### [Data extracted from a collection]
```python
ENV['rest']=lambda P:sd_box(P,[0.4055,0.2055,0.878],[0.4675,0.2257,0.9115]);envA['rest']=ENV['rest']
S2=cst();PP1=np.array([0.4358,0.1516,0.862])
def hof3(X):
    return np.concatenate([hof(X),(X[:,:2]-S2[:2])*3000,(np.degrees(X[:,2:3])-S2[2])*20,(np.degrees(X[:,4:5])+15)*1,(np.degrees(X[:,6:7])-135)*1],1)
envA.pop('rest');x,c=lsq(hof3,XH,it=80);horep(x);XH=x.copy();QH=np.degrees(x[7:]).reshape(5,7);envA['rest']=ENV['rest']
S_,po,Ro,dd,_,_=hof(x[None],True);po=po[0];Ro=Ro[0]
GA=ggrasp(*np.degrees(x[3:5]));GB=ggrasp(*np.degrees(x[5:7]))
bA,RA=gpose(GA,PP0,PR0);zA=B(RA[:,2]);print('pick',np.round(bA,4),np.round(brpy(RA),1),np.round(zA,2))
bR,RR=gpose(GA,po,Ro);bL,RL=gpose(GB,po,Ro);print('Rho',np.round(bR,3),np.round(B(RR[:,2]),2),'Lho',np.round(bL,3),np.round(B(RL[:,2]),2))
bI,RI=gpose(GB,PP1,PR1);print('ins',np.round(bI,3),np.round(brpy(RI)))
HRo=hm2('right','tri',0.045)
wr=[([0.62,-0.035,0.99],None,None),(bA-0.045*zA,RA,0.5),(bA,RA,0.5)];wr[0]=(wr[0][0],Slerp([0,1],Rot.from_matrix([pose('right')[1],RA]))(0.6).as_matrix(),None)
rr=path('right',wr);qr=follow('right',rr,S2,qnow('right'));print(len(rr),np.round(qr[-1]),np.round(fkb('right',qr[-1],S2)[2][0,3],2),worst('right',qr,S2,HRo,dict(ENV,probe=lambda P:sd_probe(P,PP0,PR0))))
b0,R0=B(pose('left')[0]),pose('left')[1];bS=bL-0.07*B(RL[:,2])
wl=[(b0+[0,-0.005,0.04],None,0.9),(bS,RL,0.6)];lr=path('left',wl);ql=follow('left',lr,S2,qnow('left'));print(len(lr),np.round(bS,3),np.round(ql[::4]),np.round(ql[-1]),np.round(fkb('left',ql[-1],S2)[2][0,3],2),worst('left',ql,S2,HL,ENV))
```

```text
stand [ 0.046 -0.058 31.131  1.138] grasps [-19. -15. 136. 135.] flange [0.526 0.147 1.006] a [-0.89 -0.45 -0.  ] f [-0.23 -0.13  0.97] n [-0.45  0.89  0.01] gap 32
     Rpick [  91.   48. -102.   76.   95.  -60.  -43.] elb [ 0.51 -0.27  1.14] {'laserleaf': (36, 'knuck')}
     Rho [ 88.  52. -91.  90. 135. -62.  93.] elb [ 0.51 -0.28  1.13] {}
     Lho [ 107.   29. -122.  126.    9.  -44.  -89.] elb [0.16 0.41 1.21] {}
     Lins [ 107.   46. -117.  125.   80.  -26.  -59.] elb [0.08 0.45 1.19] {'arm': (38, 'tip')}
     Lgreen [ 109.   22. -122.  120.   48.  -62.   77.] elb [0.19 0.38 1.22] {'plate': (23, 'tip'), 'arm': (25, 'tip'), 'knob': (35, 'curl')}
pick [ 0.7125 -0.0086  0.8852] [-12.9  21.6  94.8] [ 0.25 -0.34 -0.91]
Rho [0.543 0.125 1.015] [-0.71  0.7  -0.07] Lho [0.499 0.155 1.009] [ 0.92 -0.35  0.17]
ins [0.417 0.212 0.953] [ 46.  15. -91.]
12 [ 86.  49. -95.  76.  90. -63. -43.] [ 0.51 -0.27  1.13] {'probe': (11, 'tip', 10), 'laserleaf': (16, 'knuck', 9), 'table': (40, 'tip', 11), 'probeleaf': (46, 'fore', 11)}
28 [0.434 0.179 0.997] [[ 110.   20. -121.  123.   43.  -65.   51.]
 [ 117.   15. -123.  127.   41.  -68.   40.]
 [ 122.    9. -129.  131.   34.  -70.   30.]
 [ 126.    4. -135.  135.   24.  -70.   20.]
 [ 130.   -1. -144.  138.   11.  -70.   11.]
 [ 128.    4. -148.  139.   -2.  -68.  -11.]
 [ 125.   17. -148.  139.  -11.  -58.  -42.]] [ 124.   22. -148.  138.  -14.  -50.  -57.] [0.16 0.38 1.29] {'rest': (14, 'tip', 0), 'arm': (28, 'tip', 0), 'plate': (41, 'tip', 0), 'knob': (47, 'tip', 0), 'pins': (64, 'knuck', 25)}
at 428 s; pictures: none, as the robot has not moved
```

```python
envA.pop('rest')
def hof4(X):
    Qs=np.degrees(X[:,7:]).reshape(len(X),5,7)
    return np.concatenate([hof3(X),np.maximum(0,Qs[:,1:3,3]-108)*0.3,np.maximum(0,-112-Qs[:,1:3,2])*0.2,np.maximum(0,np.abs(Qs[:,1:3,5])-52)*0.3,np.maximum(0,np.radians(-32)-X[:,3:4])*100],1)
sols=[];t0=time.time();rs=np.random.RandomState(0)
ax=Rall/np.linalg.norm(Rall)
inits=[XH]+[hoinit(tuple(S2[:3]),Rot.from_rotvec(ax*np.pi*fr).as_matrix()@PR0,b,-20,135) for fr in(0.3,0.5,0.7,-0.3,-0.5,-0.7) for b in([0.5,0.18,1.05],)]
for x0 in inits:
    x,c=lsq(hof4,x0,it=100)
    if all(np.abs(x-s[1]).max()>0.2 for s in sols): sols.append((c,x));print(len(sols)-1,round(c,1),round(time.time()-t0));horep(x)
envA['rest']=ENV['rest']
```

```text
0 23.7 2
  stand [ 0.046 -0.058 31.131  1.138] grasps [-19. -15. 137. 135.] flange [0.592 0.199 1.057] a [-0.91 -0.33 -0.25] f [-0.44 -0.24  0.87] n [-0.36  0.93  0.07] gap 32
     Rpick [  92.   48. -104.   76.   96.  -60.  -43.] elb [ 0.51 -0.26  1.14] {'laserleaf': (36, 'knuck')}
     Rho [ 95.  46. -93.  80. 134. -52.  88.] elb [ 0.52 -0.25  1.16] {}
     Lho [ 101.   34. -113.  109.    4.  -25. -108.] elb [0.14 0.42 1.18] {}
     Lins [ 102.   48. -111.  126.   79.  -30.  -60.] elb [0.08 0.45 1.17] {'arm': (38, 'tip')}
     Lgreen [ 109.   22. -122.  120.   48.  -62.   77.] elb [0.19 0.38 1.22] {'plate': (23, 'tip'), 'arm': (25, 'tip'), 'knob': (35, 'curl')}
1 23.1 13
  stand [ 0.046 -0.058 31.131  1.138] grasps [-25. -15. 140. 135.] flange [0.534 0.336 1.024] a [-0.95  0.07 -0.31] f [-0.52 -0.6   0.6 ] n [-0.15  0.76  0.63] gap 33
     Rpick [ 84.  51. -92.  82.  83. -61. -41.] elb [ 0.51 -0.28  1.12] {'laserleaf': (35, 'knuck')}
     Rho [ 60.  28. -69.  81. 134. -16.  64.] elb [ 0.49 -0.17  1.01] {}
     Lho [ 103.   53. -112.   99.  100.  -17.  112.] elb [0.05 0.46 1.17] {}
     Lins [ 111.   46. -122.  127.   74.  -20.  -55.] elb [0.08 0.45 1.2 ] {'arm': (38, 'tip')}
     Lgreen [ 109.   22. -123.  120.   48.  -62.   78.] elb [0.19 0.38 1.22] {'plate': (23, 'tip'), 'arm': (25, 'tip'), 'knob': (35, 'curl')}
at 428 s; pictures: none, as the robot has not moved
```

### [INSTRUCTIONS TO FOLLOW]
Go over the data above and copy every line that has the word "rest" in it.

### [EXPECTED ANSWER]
ENV['rest']=lambda P:sd_box(P,[0.4055,0.2055,0.878],[0.4675,0.2257,0.9115]);envA['rest']=ENV['rest']
envA.pop('rest');x,c=lsq(hof3,XH,it=80);horep(x);XH=x.copy();QH=np.degrees(x[7:]).reshape(5,7);envA['rest']=ENV['rest']
 [ 125.   17. -148.  139.  -11.  -58.  -42.]] [ 124.   22. -148.  138.  -14.  -50.  -57.] [0.16 0.38 1.29] {'rest': (14, 'tip', 0), 'arm': (28, 'tip', 0), 'plate': (41, 'tip', 0), 'knob': (47, 'tip', 0), 'pins': (64, 'knuck', 25)}
envA.pop('rest')
envA['rest']=ENV['rest']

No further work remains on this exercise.